Пел?.. Он шел по пляжу, щурился от солнца, от блеска воды, усмехался тихонько и гудел себе под нос, без слов, не разжимая губ. Или подмурлыкивал, так, между прочим, когда расставлял свою высоченную треногу, с трудом вгоняя ее железные наконечники в слежавшийся галечник. Или мычал, задвигая кассету в рамку, готовясь надавить на резиновую грушу, свисающую на тоненьком упругом хоботке. Но случалось, лицо его хмурилось, глаза из-под торчащих козырьками лохматых бровей смотрели недовольным, хозяйским взглядом — на море, пылавшее вдоль горизонта слепящей полосой, на белый, будто приклеенный к далеким волнам пароход, на обрывистую скалу, закрывающую вид на ялтинскую бухту. Что-то надо было изменить, переставить — пароход, скалу, ялтинский порт... Но все оставалось на месте, а сам Сердце забирался снова под черную накидку, что-то подкручивал, поправлял...
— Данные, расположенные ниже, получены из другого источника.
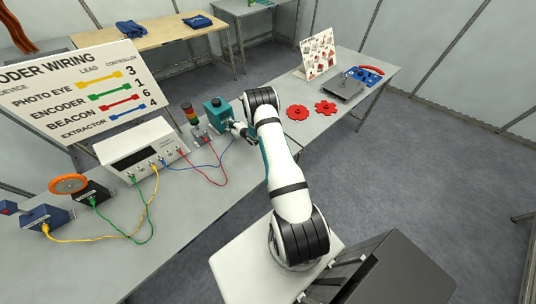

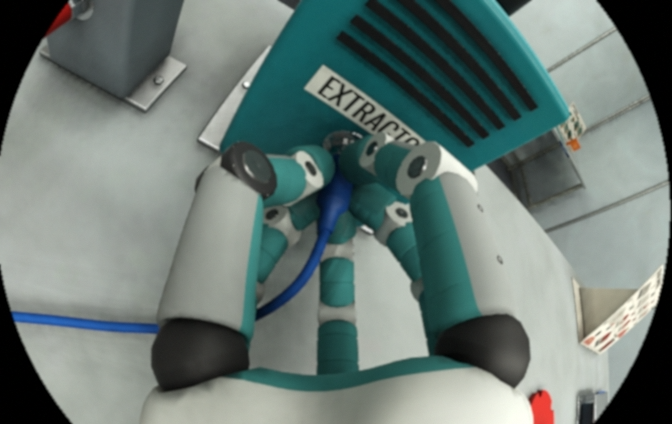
Он не говорил: «улыбайтесь», он попросту напевал, бормотал свою песенку, вскинув голову и выпятив острый треугольный кадык: «Спасибо, сердце, что ты умеешь та-а-ак...— он нажимал на грушу, в аппарате отрывисто щелкало — готово!— ...та-а-ак любить!..»
Мы ревновали его к санаторным пляжам со всем их недосягаемым, огороженным заборами великолепием — плетеными шезлонгами, топчанами, фонтанчиками для питья и просторными навесами. Он слишком подолгу там задерживался, так нам казалось. Но что делать? Мы снисходительно дарили его на это время курортникам: пускай, возвращаясь в свои серенькие Тамбовы и Курски, они увезут с собой еще одну память о нашем Крыме, помимо шкатулки из раскрашенных ракушек и выброшенных прибоем камешков! Зато когда он появлялся на «диком» пляже — он был дома, был наш, мы ни с кем не хотели его делить!
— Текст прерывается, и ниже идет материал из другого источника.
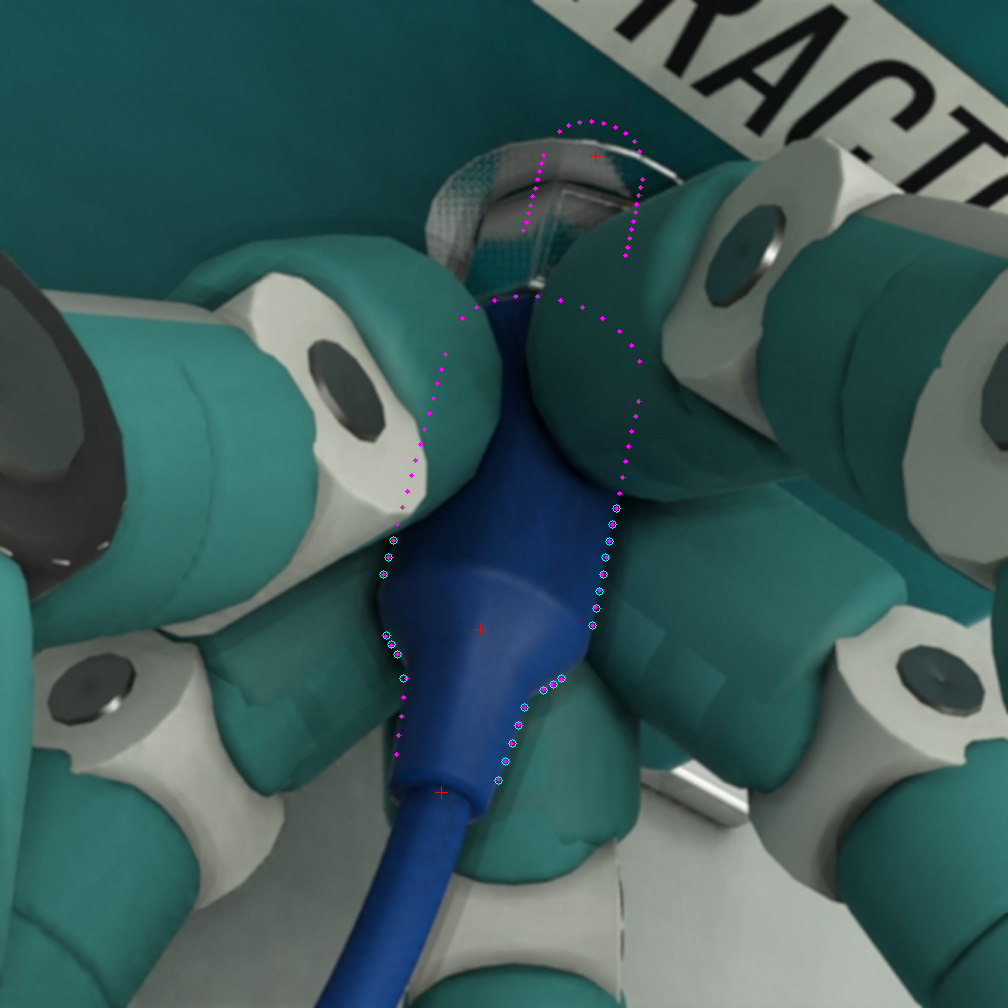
Он подсаживался к нам на подстилку. Он вынимал из просторного кармана толстовки скомканный платок, чтобы утереть пот, струящийся по шее, коричневой от солнца, по лицу, в затверделых, как хлебная корка, морщинах. Какие-то хрипы слышались в его костистой груди, какое-то посвистыванье и клокотанье... Но нам бывало не до того.
Он не успевал вытащить платок — мы уже копошились, уже переставляли колышки, подбирая повыше, чтоб накрыть его тенью от простыни, заменявшей нам навес. Он разворачивал газету, в которой лежал его завтрак — слипшиеся бутерброды, на колени к нему складывали в горку темные, спелые-переспелые помидоры, веточки сладчайшего, в лиловом тумане, черного винограда, яйца в мятой потресканной скорлупе. Защищаясь, он выбрасывал вперед ладони с отчаянно растопыренными пальцами — и, смеясь, покачивал головой, уступая нашему натиску.
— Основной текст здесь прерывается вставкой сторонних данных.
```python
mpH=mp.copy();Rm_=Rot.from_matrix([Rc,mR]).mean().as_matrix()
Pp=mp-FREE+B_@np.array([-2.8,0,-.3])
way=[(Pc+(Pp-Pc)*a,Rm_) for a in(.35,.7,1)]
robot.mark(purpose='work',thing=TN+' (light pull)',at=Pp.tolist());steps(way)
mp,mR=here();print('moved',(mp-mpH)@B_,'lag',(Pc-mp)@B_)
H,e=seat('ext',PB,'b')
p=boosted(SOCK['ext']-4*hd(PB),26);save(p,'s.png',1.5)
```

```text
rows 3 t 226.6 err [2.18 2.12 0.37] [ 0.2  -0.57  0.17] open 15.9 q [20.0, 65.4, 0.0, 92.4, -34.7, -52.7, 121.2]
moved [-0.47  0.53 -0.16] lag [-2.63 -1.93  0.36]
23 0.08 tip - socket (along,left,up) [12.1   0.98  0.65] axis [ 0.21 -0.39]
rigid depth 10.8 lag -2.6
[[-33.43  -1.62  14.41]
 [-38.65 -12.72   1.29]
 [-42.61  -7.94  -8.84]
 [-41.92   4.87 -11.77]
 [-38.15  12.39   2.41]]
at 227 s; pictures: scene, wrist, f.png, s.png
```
Мы о чем-то болтали, пока он ел,— не помню о чем, да это и не важно, потому что о чем бы мы ни болтали, пока он тонким складным ножичком—точь-в-точь как у моего деда — резал на ломтики мясистые, сочные помидоры, пока жевал их беззубыми деснами, мы ждали, ждали... Нет, наша любовь не была бескорыстной... И он знал, чего мы ждем.
По безмолвному уговору с нашими родителями он не мог угощать нас, не мог потрепать, погладить по голове своей рукой. Взамен этого он разрешал нам потрогать, погладить свой одноглазый, циклопический, начиненный тайнами ящик. Он расставлял треножник — и мы кидались помочь, укрепляли, обкладывали каждую ножку камнями. Наше усердие, наша льстивая преданность не имела границ — мы сволокли бы и сложили к этим деревянным ногам камни со всего пляжа! Сердце выбирал самый крупный и плоский. Мы вставали на него, а те, кому не хватало роста, еще и тянулись на цыпочках. Черная накидка — пиратский флаг — накрывала нас с головой.